The Duke and Duchess of Sussex with their son Archie, now two months old, at St George's Hall in Windsor on May 8
The Duke and Duchess of Sussex could be instructed to withdraw their proposals for the new garden at Frogmore Cottage after changing their plans for the design.
Prince Harry and Meghan are planning to have an organic vegetable plot made in the gardens of their new home on the Queen's Windsor estate, where they now live with their two-month-old son Archie.
They undertook a £ 2.5 million renovation without a building permit after they changed their minds about the design of the garden after the municipality had given permission.
The couple is now seeking retrospective permission for parts of & # 39; external landscaping & # 39; in the garden after using a different design than approved by the Royal Borough of Windsor and Maidenhead Council.
Harry and Megan could be forced to retire to work at home, where they moved in response to a project to convert Frogmore from five lapsed former staff properties that are thought to have cost £ 3 million.
The monumental house was gifted to the duke and duchess by the queen last year.

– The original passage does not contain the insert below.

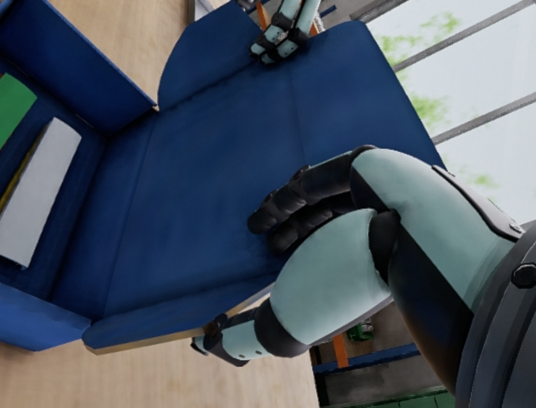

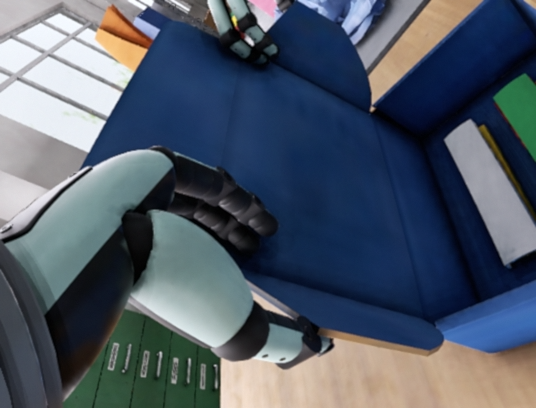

Kensington Palace confirmed the move in November and said that Windsor is a & # 39; very special place & # 39; was for the couple.

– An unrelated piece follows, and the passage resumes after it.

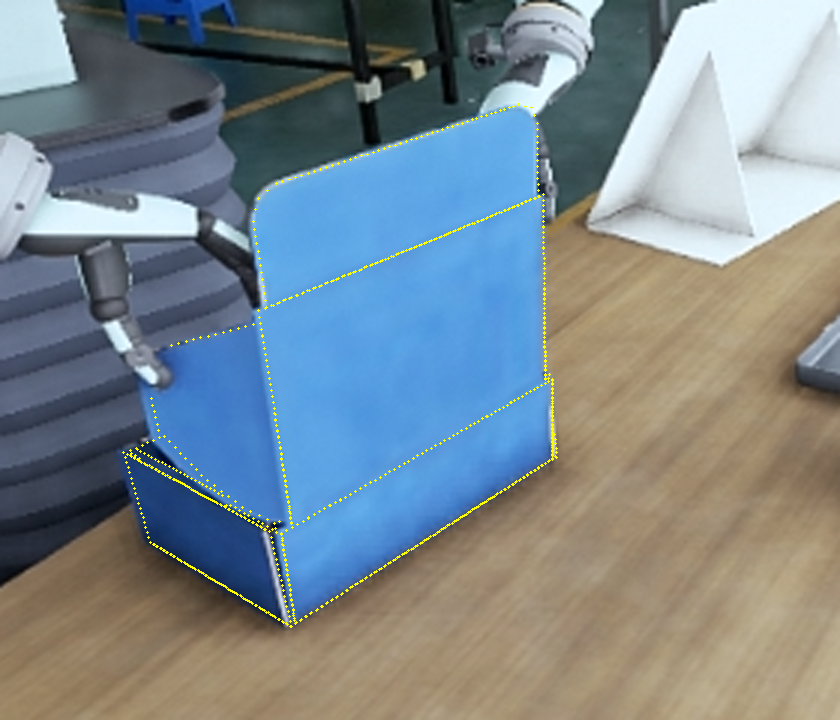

Frogmore Cottage is near Windsor Castle, the Queen's summer residence and St George's Chapel, where Harry and Meghan got married in May 2018 when millions of people around the world watched TV.
Ian Ratcliffe, project manager at the Royal House, said in a letter to the City Council planning team: & # 39; This application was submitted after a substantial change in parts of granting planning permission.
& # 39; We believe that national security may be compromised if public access is given to the plans, other drawings and documents related to this project, either at the offices of the council or on the council's website where they can be viewed and copied. In addition, copies of the plans and other documents may not be sent to legal consultations.
The monumental Frogmore Cottage in Windsor, Berkshire, was endowed by the queen to the duke and duchess last year.
Frogmore Cottage (photo) is located near Windsor Castle, the Queen's summer residence and the St. George's Chapel
& # 39; For national security reasons, we would therefore appreciate it if this application could be treated as confidential and should not be allowed into the public domain, depending on the nature of the works and their location.
& # 39; And (we) would confirm that this request is submitted on the basis that the associated plans, drawings and other documents are not released in the public domain, neither at your office nor on your website. & # 39 ;
According to the Planning Act, a retroactive planning application is submitted to the municipality if a change is made to a home for which permission for construction is required and no approval has been requested.
A local authority can also request that a retroactive planning request is submitted for the work that has already been done, but this does not mean that permission is granted automatically.
If the application is refused retroactively, the local authority can issue a declaration of enforcement, which may require the couple to undo all changes to Frogmore Cottage.
Ian Ratcliffe, project manager at the royal family, wrote a letter about the application to the planning team of the council
Under the plans revealed by a well-placed royal source last month, the proposals include a tennis or badminton court in the couple's Windsor house.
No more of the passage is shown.